La experiencia alemana que cambió la vida de Putin
Para comprender a Vladimir Putin hay que conocer una historia acaecida en Alemania Oriental en una dramática noche de hace ya un cuarto de siglo.
Corría el 5 de diciembre de 1989 y a pocos días de la caída del muro de Berlín el comunismo alemán agonizaba y la población enardecida parecía estar dotada de una fuerza irresistible
En la ciudad de Dresde una muchedumbre asaltó el cuartel de la Stasi, la temida policía secreta y luego un pequeño grupo de manifestantes se dirigió a los cuarteles del servicio secreto soviético: la KGB.
“El guardia que estaba en la puerta inmediatamente se retiró hasta la casa”, recuerda uno de los miembros del grupo, Siegfried Dannath.
Pero, poco después, “apareció un oficial, bastante pequeño, agitado”, cuenta.
“Nos dijo: ‘No intenten entrar a la fuerza. Mis camaradas están armados y tienen autorización para usar sus armas en caso de emergencia’”, recuerda Dannath.
Y eso bastó para que el grupo se retirara.

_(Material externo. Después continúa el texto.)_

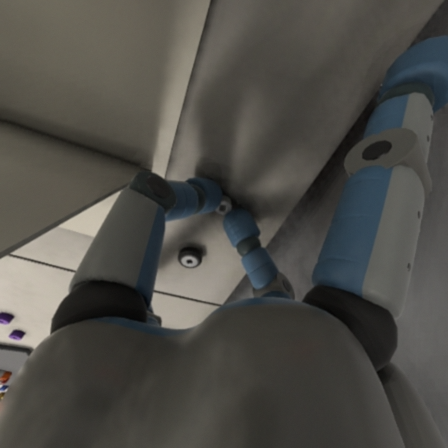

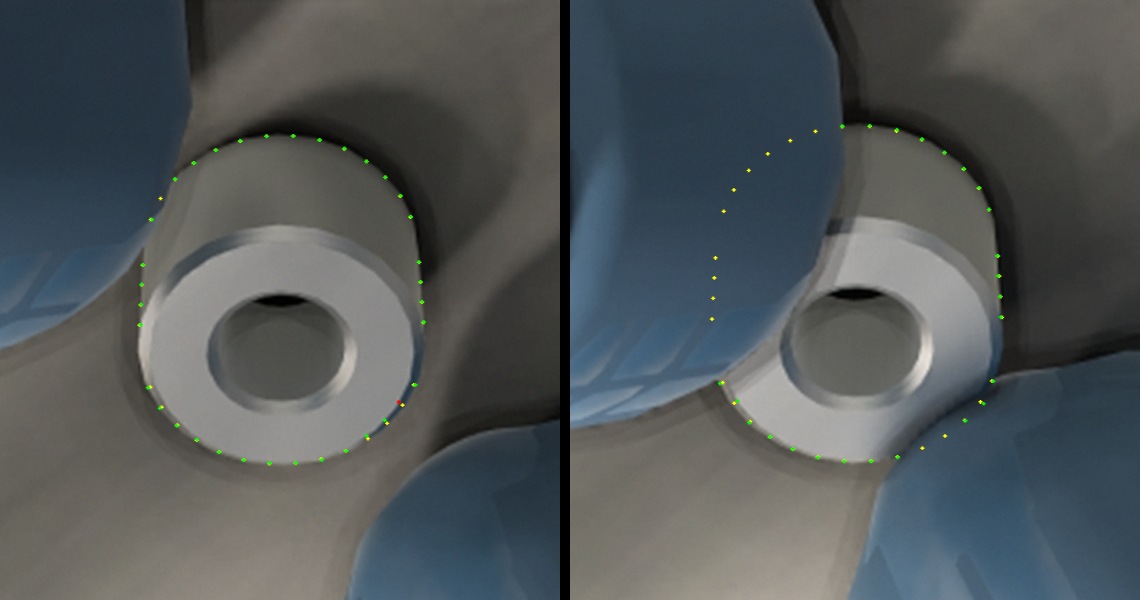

El oficial de la KGB, sin embargo, sabía que el peligro no había pasado.
Y más tarde contaría que llamó al cuartel general de una unidad de tanques del Ejército Rojo destacada en la zona para pedir protección.
“Moscú está callado”
La respuesta que recibió le produjo un choque devastador que le cambió la vida.
“No podemos hacer nada sin órdenes de Moscú”, dijo una voz al otro lado de la línea.
“Y Moscú está callado”.
Desde entonces la frase “Moscú está callado” ha perseguido a ese hombre, desafiante pero impotente en 1989 y ahora convertido en “Moscú”: el presidente de Rusia, Vladimir Putin.
“Creo que se trata de un hecho clave para entender a Putin”, dice su biógrafo alemán, Boris Reitschuster.
“Sin el tiempo que pasó en Alemania del Este tendríamos otro Putin y otra Rusia”, afirma.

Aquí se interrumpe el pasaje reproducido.